Accelerating progress in lymphatic research
Recent bibliometric analyses have highlighted significant growth in lymphedema-related research over the past two decades (Zhang et al, 2022). Similarly, a steady rise in breast cancer-related lymphedema publications has been noted from 2003-2022, while there has been “explosive growth” in lymphoedema insights and approaches, particularly in genetics, imaging and surgery (Rockson, 2021). The field has seen advancements in various aspects, including pathophysiology, diagnostics and management strategies (Barnhart et al, 2024; Zhang et al, 2022). Key research areas include preventive strategies, complex decongestive therapy, and reconstructive interventions (Huang et al, 2024).
Despite this progress, substantial gaps remain, especially in translating these advances to older populations and non-oncological chronic oedema. Future research must prioritise age-specific studies that address comorbidities, frailty and care setting complexities. Expanding research beyond oncology to encompass the broader spectrum of chronic oedema will be critical to informing tailored, evidence-based approaches for a rapidly ageing global population.
Conclusion
Reflecting on the past 20 years in the lymphoedema field reveals remarkable progress in our understanding, assessment and management of lymphatic dysfunction. Advances in lymphatic science, redefined concepts of fluid regulation, and improved clinical strategies — particularly in cancer-related lymphoedema — have shaped contemporary practice. However, looking toward the next 20 years, it is clear that the focus must broaden.

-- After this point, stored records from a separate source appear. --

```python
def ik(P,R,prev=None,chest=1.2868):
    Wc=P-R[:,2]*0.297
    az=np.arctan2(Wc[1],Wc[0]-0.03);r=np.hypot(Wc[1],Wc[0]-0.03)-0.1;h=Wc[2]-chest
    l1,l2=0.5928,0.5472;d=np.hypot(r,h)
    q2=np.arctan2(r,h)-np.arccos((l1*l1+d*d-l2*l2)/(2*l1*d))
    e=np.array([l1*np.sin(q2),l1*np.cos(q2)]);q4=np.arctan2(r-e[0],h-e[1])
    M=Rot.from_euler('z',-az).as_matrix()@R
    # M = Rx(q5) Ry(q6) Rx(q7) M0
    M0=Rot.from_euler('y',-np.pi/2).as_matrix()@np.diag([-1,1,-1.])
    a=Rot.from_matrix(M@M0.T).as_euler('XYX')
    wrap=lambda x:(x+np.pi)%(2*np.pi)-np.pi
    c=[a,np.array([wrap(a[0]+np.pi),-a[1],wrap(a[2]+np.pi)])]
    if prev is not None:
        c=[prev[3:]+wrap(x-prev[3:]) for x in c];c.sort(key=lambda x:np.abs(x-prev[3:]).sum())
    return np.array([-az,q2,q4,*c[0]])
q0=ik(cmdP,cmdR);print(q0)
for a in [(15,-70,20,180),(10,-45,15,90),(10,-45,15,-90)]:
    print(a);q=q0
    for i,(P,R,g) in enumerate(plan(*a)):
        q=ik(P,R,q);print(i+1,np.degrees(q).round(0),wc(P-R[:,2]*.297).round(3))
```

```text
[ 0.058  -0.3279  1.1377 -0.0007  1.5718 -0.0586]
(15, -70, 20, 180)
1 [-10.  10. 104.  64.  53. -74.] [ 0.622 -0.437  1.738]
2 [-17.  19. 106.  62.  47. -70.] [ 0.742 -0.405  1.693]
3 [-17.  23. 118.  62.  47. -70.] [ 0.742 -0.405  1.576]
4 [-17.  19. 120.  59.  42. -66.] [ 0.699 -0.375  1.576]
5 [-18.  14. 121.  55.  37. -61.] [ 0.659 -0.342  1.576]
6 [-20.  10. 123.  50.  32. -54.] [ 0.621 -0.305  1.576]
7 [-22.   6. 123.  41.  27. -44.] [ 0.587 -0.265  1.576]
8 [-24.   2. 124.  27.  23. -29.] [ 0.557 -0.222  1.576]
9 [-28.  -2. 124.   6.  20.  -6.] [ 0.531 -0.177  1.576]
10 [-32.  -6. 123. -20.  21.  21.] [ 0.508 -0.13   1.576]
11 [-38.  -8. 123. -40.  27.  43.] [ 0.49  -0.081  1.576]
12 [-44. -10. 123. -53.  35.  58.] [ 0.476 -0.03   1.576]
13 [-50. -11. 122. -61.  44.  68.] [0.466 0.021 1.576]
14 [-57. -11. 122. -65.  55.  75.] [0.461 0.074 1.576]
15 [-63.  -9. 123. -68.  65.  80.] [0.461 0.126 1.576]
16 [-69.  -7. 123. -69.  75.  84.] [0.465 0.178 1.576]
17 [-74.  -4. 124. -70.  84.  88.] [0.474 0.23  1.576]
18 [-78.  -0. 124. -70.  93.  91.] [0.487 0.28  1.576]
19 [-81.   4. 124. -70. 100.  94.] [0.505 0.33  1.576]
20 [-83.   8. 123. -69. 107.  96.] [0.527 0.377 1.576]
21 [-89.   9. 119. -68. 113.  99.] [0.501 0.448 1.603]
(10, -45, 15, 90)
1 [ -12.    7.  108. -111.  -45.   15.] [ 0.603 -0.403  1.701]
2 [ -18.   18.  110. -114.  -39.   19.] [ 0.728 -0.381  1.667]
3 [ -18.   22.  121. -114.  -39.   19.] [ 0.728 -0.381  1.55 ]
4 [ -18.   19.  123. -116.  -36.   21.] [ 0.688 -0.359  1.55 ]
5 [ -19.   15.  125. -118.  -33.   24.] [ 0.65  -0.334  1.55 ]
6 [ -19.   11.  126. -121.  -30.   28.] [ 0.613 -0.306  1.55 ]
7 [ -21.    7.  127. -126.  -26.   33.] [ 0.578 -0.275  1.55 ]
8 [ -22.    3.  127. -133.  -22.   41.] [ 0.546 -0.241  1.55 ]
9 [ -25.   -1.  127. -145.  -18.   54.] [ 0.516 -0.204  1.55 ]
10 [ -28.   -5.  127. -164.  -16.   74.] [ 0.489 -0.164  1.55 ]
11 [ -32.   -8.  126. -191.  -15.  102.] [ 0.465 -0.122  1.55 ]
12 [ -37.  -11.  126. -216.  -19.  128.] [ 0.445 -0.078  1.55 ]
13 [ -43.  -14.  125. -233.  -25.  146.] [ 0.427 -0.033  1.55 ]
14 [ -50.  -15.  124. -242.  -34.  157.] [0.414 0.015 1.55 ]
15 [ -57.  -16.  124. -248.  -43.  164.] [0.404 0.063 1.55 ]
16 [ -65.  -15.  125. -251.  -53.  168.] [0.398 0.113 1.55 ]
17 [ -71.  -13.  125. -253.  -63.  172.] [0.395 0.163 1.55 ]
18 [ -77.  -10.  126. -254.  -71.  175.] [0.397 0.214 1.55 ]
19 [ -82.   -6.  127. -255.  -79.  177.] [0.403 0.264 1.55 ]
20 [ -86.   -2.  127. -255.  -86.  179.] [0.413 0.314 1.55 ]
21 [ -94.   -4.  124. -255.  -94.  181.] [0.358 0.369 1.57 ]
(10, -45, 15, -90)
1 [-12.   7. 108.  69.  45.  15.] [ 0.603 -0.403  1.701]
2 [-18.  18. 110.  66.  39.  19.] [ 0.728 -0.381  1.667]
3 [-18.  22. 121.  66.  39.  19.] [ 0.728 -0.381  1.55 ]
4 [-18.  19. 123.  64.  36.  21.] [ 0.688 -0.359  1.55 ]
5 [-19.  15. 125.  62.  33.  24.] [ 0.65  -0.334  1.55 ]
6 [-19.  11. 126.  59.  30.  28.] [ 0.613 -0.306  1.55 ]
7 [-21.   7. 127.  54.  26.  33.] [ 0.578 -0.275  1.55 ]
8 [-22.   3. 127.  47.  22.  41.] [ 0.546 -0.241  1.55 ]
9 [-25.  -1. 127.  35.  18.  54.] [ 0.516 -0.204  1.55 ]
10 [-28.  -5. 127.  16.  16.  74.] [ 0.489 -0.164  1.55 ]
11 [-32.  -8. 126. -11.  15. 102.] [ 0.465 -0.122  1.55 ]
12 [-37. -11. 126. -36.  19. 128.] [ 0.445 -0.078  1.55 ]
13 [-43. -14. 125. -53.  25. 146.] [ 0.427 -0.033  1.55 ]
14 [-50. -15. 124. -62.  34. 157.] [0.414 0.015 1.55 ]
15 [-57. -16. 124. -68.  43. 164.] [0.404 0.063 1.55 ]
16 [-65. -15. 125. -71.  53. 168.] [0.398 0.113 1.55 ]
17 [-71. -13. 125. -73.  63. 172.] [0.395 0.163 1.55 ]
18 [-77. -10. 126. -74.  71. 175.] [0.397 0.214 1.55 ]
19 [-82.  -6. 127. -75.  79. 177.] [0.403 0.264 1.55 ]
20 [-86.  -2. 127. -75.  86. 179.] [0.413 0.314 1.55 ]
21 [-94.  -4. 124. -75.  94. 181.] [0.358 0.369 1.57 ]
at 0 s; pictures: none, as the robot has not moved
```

Chronic oedema, especially in older adults, remains under-recognised despite its high prevalence and substantial clinical and economic impact. The principles underpinning successful cancer-related lymphoedema care — early identification, risk stratification, exercise and compression — must be adapted for ageing populations with complex comorbidities. This translation requires rigorous research and context-specific implementation strategies.
Lymphoedema practitioners and researchers must drive clinical innovation, build the evidence base, and advocate for systemic change. Aged care organisations must embed screening and staff education into routine practice. Governments and funding bodies must invest in scalable, evidence-based programmes that ensure equitable access to care. Without coordinated and sustained action, the growing burden of chronic oedema will place increasing strain on individuals, caregivers and healthcare systems worldwide.